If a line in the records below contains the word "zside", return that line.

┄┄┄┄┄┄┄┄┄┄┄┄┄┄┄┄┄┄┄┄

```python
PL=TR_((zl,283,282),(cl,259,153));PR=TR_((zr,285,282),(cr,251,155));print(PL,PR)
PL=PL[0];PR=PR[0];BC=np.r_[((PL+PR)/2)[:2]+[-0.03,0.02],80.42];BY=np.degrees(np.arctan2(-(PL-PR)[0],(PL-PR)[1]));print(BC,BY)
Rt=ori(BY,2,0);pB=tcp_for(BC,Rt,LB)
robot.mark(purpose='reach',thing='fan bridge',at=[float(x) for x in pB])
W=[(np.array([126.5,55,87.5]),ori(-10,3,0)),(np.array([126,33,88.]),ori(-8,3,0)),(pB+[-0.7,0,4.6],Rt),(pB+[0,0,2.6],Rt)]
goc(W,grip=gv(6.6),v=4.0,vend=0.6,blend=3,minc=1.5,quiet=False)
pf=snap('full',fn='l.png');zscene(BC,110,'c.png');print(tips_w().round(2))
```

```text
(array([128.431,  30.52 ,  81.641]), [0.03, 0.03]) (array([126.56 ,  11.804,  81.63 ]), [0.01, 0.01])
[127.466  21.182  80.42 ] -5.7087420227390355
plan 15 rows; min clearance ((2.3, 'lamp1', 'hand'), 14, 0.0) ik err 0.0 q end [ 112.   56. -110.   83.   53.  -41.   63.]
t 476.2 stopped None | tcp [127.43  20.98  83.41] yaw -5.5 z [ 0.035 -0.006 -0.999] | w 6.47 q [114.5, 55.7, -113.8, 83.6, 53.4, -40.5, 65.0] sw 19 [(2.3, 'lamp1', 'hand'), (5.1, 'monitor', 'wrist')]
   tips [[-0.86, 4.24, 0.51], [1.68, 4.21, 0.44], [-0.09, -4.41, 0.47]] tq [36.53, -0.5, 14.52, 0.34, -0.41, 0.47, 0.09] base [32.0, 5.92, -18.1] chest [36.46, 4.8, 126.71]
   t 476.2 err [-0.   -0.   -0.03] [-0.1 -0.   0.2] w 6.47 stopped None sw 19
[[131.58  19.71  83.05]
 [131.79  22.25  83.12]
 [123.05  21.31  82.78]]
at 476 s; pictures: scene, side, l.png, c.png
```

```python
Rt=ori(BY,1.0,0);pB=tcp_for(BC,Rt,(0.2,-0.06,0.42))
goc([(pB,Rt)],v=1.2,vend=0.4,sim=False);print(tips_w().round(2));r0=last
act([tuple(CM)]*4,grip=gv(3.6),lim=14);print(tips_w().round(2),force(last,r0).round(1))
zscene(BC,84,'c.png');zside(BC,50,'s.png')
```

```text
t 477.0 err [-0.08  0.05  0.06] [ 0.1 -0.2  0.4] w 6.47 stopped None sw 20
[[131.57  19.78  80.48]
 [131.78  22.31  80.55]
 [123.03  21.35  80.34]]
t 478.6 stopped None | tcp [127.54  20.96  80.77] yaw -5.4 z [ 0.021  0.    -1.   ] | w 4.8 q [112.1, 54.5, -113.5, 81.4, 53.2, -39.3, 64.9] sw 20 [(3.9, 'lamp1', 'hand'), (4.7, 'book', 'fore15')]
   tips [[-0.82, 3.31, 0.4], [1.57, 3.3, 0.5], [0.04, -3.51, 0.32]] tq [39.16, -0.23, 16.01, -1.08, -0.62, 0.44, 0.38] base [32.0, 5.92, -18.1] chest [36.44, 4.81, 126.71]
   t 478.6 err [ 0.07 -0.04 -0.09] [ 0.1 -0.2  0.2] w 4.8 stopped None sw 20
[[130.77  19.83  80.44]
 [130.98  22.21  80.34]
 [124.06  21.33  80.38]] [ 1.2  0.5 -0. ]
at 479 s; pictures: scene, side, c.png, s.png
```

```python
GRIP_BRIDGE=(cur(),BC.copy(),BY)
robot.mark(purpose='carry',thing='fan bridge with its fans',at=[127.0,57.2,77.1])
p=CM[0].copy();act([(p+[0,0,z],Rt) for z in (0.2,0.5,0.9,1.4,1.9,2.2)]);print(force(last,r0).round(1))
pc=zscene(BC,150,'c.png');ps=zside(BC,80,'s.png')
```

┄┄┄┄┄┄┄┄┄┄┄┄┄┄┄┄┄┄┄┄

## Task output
zscene(BC,84,'c.png');zside(BC,50,'s.png')
pc=zscene(BC,150,'c.png');ps=zside(BC,80,'s.png')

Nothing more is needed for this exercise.